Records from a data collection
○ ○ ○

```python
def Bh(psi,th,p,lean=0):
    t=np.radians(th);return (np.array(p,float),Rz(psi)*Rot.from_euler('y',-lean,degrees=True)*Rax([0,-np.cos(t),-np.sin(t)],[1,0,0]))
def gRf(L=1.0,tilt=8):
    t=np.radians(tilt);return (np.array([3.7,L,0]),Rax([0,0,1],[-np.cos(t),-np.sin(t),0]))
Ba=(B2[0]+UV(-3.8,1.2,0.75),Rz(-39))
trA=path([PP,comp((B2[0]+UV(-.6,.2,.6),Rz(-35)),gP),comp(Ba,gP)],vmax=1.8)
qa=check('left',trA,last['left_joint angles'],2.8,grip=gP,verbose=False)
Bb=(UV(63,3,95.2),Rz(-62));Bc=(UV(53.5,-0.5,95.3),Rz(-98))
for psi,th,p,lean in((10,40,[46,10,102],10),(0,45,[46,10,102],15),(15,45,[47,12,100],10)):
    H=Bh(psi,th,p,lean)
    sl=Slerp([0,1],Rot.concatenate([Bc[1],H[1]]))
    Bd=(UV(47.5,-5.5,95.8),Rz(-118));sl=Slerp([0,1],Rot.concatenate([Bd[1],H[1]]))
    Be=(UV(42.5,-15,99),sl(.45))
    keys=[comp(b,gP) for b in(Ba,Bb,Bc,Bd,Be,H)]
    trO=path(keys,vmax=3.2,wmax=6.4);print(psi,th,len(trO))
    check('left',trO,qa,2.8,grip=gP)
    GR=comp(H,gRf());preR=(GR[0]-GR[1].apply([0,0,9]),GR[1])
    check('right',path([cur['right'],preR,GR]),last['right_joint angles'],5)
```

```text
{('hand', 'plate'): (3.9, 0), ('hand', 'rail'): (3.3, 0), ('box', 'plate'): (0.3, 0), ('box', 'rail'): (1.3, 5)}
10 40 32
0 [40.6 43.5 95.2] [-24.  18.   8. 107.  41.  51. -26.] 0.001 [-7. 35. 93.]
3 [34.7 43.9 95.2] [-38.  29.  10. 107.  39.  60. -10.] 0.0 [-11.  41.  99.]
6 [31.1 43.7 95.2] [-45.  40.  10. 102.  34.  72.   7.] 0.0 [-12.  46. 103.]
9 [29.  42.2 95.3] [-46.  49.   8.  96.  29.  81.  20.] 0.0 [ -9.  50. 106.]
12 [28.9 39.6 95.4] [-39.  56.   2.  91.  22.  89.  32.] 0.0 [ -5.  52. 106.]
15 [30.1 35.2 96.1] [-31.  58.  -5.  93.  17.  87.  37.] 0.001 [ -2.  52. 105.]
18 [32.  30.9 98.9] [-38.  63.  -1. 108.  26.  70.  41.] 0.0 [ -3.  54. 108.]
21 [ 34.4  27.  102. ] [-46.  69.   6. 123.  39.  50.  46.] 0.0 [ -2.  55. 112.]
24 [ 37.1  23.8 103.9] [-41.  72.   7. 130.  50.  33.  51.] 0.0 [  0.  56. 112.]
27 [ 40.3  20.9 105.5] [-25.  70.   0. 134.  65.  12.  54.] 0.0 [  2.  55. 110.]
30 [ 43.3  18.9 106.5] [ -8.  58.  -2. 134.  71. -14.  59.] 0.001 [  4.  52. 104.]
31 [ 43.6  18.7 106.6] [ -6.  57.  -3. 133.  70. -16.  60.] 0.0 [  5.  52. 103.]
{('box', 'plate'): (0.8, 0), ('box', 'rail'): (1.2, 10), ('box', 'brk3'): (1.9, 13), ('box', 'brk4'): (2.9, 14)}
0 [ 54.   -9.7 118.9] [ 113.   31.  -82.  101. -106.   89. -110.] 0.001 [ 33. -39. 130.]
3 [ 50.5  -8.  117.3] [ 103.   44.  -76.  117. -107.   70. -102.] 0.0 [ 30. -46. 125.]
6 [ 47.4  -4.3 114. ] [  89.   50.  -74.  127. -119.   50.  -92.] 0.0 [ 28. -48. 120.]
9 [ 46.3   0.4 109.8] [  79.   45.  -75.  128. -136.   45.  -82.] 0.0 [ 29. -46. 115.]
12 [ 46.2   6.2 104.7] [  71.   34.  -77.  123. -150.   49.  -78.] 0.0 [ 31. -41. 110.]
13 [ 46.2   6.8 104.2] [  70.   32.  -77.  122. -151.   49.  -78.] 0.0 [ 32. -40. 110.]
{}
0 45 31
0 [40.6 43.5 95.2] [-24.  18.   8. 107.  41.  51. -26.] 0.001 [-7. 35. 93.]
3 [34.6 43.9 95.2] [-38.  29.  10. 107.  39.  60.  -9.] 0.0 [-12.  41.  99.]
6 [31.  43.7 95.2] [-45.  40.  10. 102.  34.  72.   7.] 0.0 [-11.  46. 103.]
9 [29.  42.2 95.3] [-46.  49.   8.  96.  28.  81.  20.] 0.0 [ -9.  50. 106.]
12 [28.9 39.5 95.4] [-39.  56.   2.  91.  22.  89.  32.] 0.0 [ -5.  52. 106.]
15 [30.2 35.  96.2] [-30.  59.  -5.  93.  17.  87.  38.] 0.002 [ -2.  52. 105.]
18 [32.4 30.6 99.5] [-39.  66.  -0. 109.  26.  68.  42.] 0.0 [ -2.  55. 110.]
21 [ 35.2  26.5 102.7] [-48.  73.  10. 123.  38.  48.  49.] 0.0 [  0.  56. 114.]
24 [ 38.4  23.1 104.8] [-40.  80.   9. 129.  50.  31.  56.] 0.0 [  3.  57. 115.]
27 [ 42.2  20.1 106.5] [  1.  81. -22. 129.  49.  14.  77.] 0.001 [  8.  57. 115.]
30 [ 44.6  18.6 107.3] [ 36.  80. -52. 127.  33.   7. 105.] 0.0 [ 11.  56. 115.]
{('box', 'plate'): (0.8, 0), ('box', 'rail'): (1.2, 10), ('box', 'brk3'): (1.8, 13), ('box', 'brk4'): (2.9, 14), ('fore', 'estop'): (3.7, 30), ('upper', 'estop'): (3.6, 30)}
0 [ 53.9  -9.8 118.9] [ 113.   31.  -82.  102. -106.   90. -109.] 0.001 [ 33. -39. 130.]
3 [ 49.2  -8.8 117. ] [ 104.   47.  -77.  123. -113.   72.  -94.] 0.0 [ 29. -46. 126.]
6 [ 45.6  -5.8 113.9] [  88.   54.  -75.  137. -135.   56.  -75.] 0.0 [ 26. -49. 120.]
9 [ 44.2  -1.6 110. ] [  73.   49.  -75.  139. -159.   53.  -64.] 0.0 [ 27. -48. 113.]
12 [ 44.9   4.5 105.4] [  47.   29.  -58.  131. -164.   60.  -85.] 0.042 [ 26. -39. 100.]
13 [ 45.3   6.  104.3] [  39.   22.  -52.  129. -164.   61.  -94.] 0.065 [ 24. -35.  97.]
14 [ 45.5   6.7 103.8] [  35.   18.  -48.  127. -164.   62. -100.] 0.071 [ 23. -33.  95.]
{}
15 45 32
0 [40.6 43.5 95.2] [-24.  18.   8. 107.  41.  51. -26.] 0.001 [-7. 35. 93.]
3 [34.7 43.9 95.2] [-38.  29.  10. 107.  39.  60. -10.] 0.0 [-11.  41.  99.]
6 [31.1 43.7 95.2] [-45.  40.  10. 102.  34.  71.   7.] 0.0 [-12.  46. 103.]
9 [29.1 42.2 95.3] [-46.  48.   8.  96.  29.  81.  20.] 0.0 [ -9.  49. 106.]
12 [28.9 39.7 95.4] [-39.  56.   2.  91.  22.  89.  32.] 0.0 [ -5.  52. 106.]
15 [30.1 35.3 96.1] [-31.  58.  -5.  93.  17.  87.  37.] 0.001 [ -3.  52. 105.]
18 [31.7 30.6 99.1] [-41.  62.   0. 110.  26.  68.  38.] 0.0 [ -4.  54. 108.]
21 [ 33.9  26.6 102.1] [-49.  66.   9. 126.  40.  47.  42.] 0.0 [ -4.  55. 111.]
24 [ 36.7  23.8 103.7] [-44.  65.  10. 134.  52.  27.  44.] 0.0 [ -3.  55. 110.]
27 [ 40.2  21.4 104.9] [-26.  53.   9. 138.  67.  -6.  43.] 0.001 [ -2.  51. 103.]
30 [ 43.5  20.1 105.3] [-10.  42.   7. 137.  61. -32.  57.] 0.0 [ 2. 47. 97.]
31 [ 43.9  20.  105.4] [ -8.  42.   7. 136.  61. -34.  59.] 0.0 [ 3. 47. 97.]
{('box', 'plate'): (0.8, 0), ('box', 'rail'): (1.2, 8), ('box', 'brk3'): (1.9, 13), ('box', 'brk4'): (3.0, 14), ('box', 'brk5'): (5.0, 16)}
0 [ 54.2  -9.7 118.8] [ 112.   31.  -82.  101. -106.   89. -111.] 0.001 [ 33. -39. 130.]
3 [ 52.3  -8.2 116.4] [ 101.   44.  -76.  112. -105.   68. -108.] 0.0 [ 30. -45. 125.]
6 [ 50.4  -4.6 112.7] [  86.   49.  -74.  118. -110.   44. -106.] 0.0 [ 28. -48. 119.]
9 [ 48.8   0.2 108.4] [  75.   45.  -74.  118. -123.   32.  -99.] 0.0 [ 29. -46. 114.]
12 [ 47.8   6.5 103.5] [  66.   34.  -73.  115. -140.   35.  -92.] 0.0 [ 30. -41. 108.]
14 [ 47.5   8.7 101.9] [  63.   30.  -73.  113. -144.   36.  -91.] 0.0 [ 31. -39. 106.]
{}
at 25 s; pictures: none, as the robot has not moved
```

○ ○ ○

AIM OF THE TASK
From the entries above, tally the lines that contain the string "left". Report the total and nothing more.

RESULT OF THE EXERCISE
2